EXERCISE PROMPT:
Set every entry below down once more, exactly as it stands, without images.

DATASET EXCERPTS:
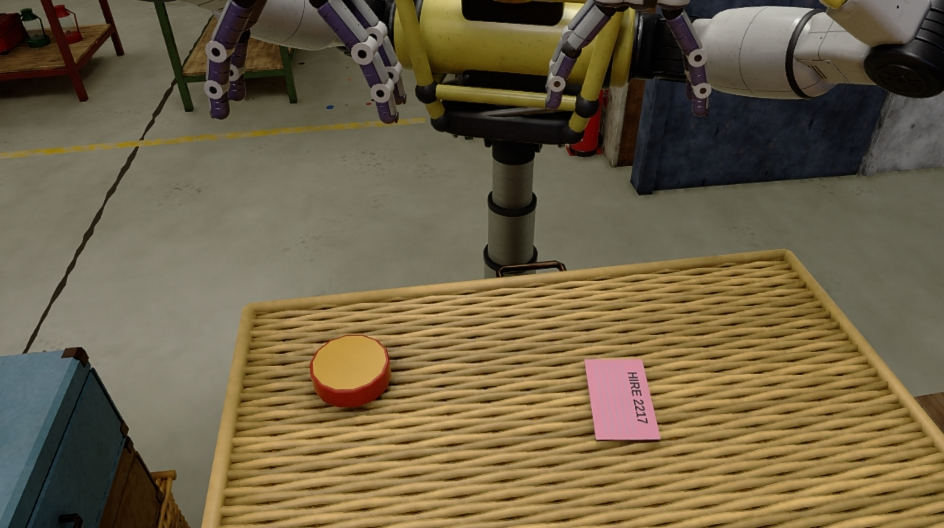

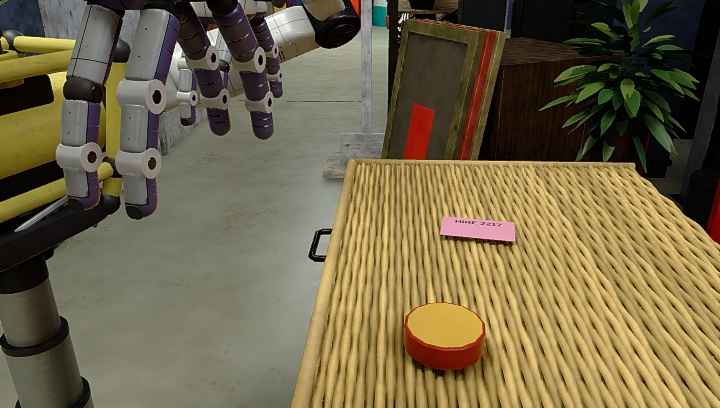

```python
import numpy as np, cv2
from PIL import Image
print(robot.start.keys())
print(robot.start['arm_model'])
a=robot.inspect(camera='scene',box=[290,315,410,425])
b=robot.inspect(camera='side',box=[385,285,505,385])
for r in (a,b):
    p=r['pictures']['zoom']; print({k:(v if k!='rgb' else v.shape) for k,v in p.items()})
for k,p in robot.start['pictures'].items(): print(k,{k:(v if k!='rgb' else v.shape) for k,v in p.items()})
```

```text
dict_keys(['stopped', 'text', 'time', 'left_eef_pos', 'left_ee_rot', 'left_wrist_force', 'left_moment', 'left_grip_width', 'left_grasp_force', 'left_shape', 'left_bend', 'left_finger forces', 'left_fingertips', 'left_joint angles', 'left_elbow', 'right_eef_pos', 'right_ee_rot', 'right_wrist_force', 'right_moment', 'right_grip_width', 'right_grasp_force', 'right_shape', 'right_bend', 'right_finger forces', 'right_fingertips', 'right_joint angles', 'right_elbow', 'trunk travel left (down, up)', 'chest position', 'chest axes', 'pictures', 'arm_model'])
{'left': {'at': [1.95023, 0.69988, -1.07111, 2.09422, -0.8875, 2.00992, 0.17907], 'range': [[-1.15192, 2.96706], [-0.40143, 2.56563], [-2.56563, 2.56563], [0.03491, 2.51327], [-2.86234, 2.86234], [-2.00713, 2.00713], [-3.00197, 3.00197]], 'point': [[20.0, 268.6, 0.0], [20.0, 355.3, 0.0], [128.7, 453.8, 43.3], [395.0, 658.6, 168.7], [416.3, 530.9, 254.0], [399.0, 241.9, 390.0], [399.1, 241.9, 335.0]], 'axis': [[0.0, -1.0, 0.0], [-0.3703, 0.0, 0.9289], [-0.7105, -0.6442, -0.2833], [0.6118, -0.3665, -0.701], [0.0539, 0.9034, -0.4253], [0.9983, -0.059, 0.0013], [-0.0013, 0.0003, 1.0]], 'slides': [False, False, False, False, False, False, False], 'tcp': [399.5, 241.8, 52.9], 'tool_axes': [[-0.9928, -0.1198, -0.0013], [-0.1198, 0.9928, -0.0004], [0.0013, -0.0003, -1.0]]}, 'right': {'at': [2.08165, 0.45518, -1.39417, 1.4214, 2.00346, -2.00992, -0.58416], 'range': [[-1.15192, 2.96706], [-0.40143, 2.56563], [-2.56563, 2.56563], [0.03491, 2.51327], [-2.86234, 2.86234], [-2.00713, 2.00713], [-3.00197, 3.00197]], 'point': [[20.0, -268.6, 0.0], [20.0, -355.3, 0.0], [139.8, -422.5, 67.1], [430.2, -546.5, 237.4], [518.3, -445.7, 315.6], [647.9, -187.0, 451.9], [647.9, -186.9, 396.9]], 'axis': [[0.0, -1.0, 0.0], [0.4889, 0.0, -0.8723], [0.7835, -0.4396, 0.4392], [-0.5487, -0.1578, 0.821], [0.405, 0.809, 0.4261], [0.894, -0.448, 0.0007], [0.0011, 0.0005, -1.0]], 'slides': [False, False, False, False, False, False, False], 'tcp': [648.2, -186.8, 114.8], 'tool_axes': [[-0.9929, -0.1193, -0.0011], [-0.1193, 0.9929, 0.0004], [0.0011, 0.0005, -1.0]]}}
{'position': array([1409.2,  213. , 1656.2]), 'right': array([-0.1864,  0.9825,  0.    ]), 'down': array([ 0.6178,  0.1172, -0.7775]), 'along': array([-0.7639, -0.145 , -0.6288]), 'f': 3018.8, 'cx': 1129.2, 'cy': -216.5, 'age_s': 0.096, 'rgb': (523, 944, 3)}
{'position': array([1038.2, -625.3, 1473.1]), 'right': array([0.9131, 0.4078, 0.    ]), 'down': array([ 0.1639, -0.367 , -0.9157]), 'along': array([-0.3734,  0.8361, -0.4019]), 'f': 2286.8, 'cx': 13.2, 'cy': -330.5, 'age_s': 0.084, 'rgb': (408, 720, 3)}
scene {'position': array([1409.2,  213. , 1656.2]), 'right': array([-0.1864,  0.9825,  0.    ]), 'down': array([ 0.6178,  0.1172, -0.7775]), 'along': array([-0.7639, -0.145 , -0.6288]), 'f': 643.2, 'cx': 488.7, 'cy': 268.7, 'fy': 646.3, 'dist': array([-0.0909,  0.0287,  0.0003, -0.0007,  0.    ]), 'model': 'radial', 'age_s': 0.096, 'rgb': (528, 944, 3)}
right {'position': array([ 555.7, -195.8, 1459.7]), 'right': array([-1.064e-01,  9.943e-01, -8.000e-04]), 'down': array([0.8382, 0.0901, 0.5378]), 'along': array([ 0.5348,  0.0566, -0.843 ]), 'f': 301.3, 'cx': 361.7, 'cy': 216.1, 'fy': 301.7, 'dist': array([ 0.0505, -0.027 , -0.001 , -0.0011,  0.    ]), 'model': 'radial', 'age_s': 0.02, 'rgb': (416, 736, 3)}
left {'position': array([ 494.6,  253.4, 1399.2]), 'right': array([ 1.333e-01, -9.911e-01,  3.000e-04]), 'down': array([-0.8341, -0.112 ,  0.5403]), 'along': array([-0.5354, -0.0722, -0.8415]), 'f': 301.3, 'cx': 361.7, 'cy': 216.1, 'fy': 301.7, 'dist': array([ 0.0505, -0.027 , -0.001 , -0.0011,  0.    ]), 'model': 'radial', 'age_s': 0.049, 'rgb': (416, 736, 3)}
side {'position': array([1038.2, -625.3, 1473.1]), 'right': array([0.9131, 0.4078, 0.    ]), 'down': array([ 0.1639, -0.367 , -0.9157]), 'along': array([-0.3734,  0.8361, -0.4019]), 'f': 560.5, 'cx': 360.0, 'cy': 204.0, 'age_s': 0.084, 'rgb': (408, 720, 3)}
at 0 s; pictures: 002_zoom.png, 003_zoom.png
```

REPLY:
```python
import numpy as np, cv2
from PIL import Image
print(robot.start.keys())
print(robot.start['arm_model'])
a=robot.inspect(camera='scene',box=[290,315,410,425])
b=robot.inspect(camera='side',box=[385,285,505,385])
for r in (a,b):
    p=r['pictures']['zoom']; print({k:(v if k!='rgb' else v.shape) for k,v in p.items()})
for k,p in robot.start['pictures'].items(): print(k,{k:(v if k!='rgb' else v.shape) for k,v in p.items()})
```

```text
dict_keys(['stopped', 'text', 'time', 'left_eef_pos', 'left_ee_rot', 'left_wrist_force', 'left_moment', 'left_grip_width', 'left_grasp_force', 'left_shape', 'left_bend', 'left_finger forces', 'left_fingertips', 'left_joint angles', 'left_elbow', 'right_eef_pos', 'right_ee_rot', 'right_wrist_force', 'right_moment', 'right_grip_width', 'right_grasp_force', 'right_shape', 'right_bend', 'right_finger forces', 'right_fingertips', 'right_joint angles', 'right_elbow', 'trunk travel left (down, up)', 'chest position', 'chest axes', 'pictures', 'arm_model'])
{'left': {'at': [1.95023, 0.69988, -1.07111, 2.09422, -0.8875, 2.00992, 0.17907], 'range': [[-1.15192, 2.96706], [-0.40143, 2.56563], [-2.56563, 2.56563], [0.03491, 2.51327], [-2.86234, 2.86234], [-2.00713, 2.00713], [-3.00197, 3.00197]], 'point': [[20.0, 268.6, 0.0], [20.0, 355.3, 0.0], [128.7, 453.8, 43.3], [395.0, 658.6, 168.7], [416.3, 530.9, 254.0], [399.0, 241.9, 390.0], [399.1, 241.9, 335.0]], 'axis': [[0.0, -1.0, 0.0], [-0.3703, 0.0, 0.9289], [-0.7105, -0.6442, -0.2833], [0.6118, -0.3665, -0.701], [0.0539, 0.9034, -0.4253], [0.9983, -0.059, 0.0013], [-0.0013, 0.0003, 1.0]], 'slides': [False, False, False, False, False, False, False], 'tcp': [399.5, 241.8, 52.9], 'tool_axes': [[-0.9928, -0.1198, -0.0013], [-0.1198, 0.9928, -0.0004], [0.0013, -0.0003, -1.0]]}, 'right': {'at': [2.08165, 0.45518, -1.39417, 1.4214, 2.00346, -2.00992, -0.58416], 'range': [[-1.15192, 2.96706], [-0.40143, 2.56563], [-2.56563, 2.56563], [0.03491, 2.51327], [-2.86234, 2.86234], [-2.00713, 2.00713], [-3.00197, 3.00197]], 'point': [[20.0, -268.6, 0.0], [20.0, -355.3, 0.0], [139.8, -422.5, 67.1], [430.2, -546.5, 237.4], [518.3, -445.7, 315.6], [647.9, -187.0, 451.9], [647.9, -186.9, 396.9]], 'axis': [[0.0, -1.0, 0.0], [0.4889, 0.0, -0.8723], [0.7835, -0.4396, 0.4392], [-0.5487, -0.1578, 0.821], [0.405, 0.809, 0.4261], [0.894, -0.448, 0.0007], [0.0011, 0.0005, -1.0]], 'slides': [False, False, False, False, False, False, False], 'tcp': [648.2, -186.8, 114.8], 'tool_axes': [[-0.9929, -0.1193, -0.0011], [-0.1193, 0.9929, 0.0004], [0.0011, 0.0005, -1.0]]}}
{'position': array([1409.2,  213. , 1656.2]), 'right': array([-0.1864,  0.9825,  0.    ]), 'down': array([ 0.6178,  0.1172, -0.7775]), 'along': array([-0.7639, -0.145 , -0.6288]), 'f': 3018.8, 'cx': 1129.2, 'cy': -216.5, 'age_s': 0.096, 'rgb': (523, 944, 3)}
{'position': array([1038.2, -625.3, 1473.1]), 'right': array([0.9131, 0.4078, 0.    ]), 'down': array([ 0.1639, -0.367 , -0.9157]), 'along': array([-0.3734,  0.8361, -0.4019]), 'f': 2286.8, 'cx': 13.2, 'cy': -330.5, 'age_s': 0.084, 'rgb': (408, 720, 3)}
scene {'position': array([1409.2,  213. , 1656.2]), 'right': array([-0.1864,  0.9825,  0.    ]), 'down': array([ 0.6178,  0.1172, -0.7775]), 'along': array([-0.7639, -0.145 , -0.6288]), 'f': 643.2, 'cx': 488.7, 'cy': 268.7, 'fy': 646.3, 'dist': array([-0.0909,  0.0287,  0.0003, -0.0007,  0.    ]), 'model': 'radial', 'age_s': 0.096, 'rgb': (528, 944, 3)}
right {'position': array([ 555.7, -195.8, 1459.7]), 'right': array([-1.064e-01,  9.943e-01, -8.000e-04]), 'down': array([0.8382, 0.0901, 0.5378]), 'along': array([ 0.5348,  0.0566, -0.843 ]), 'f': 301.3, 'cx': 361.7, 'cy': 216.1, 'fy': 301.7, 'dist': array([ 0.0505, -0.027 , -0.001 , -0.0011,  0.    ]), 'model': 'radial', 'age_s': 0.02, 'rgb': (416, 736, 3)}
left {'position': array([ 494.6,  253.4, 1399.2]), 'right': array([ 1.333e-01, -9.911e-01,  3.000e-04]), 'down': array([-0.8341, -0.112 ,  0.5403]), 'along': array([-0.5354, -0.0722, -0.8415]), 'f': 301.3, 'cx': 361.7, 'cy': 216.1, 'fy': 301.7, 'dist': array([ 0.0505, -0.027 , -0.001 , -0.0011,  0.    ]), 'model': 'radial', 'age_s': 0.049, 'rgb': (416, 736, 3)}
side {'position': array([1038.2, -625.3, 1473.1]), 'right': array([0.9131, 0.4078, 0.    ]), 'down': array([ 0.1639, -0.367 , -0.9157]), 'along': array([-0.3734,  0.8361, -0.4019]), 'f': 560.5, 'cx': 360.0, 'cy': 204.0, 'age_s': 0.084, 'rgb': (408, 720, 3)}
at 0 s; pictures: 002_zoom.png, 003_zoom.png
```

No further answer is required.